In certain instances, the exercise prices are subject to adjustment if we issue or sell shares of our common stock or equity-based
instruments at a price per share less than the exercise price then in effect. In such case, both the issuance and the adjustment
would be dilutive to stockholders.
We
may from time to time finance our future operations or acquisitions through the issuance of equity securities, which securities
may also have rights and preferences senior to the rights and preferences of our common stock. We may also grant options to purchase
shares of our common stock to our directors, employees and consultants, the exercise of which would also result in dilution to
our stockholders.
Our
articles of incorporation allow for our board to create new series of preferred stock without further approval by our stockholders,
which could adversely affect the rights of the holders of our common stock.
Our
Board of Directors has the authority to fix and determine the relative rights and preferences of preferred stock. Our Board of
Directors has the authority to issue, upon obtaining prior consent from the holder of Series A Preferred Stock, up to 9,999,000
shares of our preferred stock without further stockholder approval. As a result, our Board of Directors could authorize the issuance
of a series of preferred stock that would grant to holders the preferred right to our assets upon liquidation, the right to receive
dividend payments before dividends are distributed to the holders of common stock and the right to the redemption of the shares,
together with a premium, prior to the redemption of our common stock. In addition, our board of directors could authorize the
issuance of a series of preferred stock that has greater voting power than our common stock or that is convertible into our common
stock, which could decrease the relative voting power of our common stock or result in dilution to our existing stockholders.
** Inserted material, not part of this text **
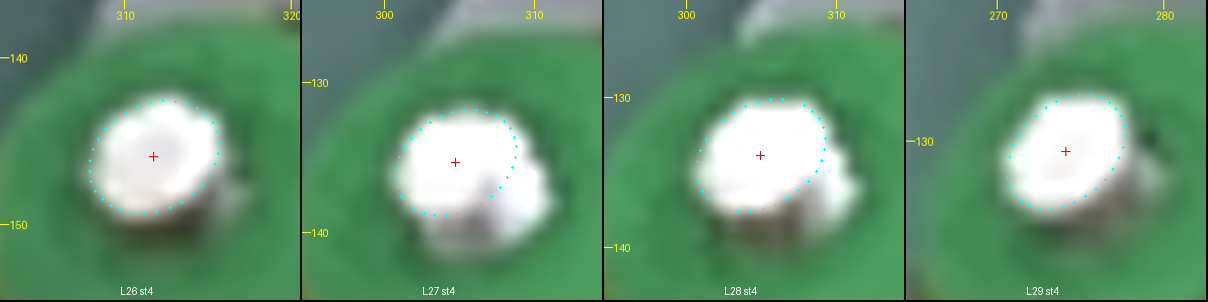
Although we have no present intention to issue any additional shares of preferred stock or to create any additional series of
preferred stock, we may issue such shares in the future.
As
an issuer of “penny stock”, the protection provided by the federal securities laws relating to forward looking statements
does not apply to us.
Although
federal securities laws provide a safe harbor for forward-looking statements made by a public company that files reports under
the federal securities laws, this safe harbor is not available to issuers of penny stocks. As a result, we will not have the benefit
of this safe harbor protection in the event of any legal action based upon a claim that the material provided by us contained
a material misstatement of fact or was misleading in any material respect because of our failure to include any statements necessary
to make the statements not misleading. Such an action could hurt our financial condition.